Re: ShEx relation to SPIN/OWL

On 7/15/2014 0:14, Dam, Jesse van wrote:
> Hi Holger,
>
> It is nice to mention SPIN as its powerful and allows for defining complex constraints. However one of the important features of SHEX is that it that is designed so that it is easy to read. This allows a user to understand the structure of a RDF database and allows the user to make query.
>
> I think it might be possible to make an implementation of SHEX in SPIN, which would be nice to test. However, if you would directly define the constraint in SPIN yourself then there are many different methods to define it in SPIN. We would like to have one standard method to describe the most important features of the database schema so that is why we need a standard, like SHEX.
>
> I agree if you would define a 'ontology' plus a set of SPIN templates/contraints you have something that could come close to what SHEX tries to achieve, but this 'ontology' still needs to be defined in a standard.

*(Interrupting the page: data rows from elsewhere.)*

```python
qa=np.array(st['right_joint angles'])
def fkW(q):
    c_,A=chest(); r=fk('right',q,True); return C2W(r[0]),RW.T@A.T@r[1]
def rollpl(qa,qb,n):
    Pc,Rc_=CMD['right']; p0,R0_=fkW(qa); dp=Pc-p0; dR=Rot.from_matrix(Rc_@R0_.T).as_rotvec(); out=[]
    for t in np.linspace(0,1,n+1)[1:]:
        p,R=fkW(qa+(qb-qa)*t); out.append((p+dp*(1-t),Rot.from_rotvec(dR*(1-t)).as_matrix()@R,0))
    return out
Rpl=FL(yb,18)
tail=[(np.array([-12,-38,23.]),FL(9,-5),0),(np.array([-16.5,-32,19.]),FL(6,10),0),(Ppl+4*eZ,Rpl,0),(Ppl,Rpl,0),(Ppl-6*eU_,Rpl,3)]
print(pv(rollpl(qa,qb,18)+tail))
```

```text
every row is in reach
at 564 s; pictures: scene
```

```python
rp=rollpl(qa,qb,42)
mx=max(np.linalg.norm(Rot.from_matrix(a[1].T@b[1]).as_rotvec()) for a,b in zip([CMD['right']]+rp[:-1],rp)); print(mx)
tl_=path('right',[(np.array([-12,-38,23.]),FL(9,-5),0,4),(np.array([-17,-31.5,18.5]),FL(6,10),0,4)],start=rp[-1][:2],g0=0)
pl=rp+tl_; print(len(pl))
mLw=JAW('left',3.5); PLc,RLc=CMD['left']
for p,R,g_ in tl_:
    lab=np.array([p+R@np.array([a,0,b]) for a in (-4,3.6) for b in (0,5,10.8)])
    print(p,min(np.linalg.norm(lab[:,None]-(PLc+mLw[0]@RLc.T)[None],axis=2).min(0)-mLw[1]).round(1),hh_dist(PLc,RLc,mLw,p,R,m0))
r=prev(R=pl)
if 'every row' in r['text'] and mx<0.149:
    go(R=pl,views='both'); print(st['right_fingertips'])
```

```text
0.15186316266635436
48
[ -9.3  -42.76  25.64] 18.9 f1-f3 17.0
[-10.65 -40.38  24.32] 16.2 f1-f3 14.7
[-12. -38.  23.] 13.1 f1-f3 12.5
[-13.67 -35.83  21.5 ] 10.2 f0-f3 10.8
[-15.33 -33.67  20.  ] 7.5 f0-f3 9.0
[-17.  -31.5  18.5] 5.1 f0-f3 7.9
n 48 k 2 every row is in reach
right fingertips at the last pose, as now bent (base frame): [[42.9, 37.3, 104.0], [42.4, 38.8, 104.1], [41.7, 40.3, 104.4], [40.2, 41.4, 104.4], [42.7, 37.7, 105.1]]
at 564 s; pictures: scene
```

Yes I totally agree that we need a standard collection of constraint 
patterns, and I am confident that identifying such a catalogue will be a 
useful outcome of this working group. In fact this list of patterns 
could be a separate deliverable from the actual language(s) produced. I 
could imagine that the common patterns could have implementations in 
ShEX, SPIN, Closed-World OWL and possibly even mappings to XSD and UML.

It is however my strong belief that no matter how hard we try to agree 
on a set of "commonly needed" constraints, there will always be plenty 
of real-world cases in which those are not sufficient, and where only 
something as generic as SPARQL can cover the expressivity needed.

SPIN provides a mechanism that
- allows the convenient representation of the common patterns via 
template libraries
- includes a consistent escape mechanism that allows other constraints 
to be expressed without leaving the underlying design of the language.

SPIN constraint templates are essentially executed as SPARQL 
ASK/CONSTRUCT queries, and if someone needs more than this working group 
anticipated then they can either define new templates themselves or 
write SPARQL directly. The fact that SPIN templates, queries and 
template calls can be represented in RDF adds the advantage that SPIN 
definitions can be shared with the same infrastructure as the domain 
models, and thus benefit from the semantic web vision where applications 
can dynamically discover the semantics of a set of classes, properties 
and instances.

SPIN is more general than ShEX. A more human-readable language with 
shortcuts such as + could also be added on top of SPIN. However by 
starting with a hard-coded language like ShEX, the risk is that many 
real-world use cases cannot be represented.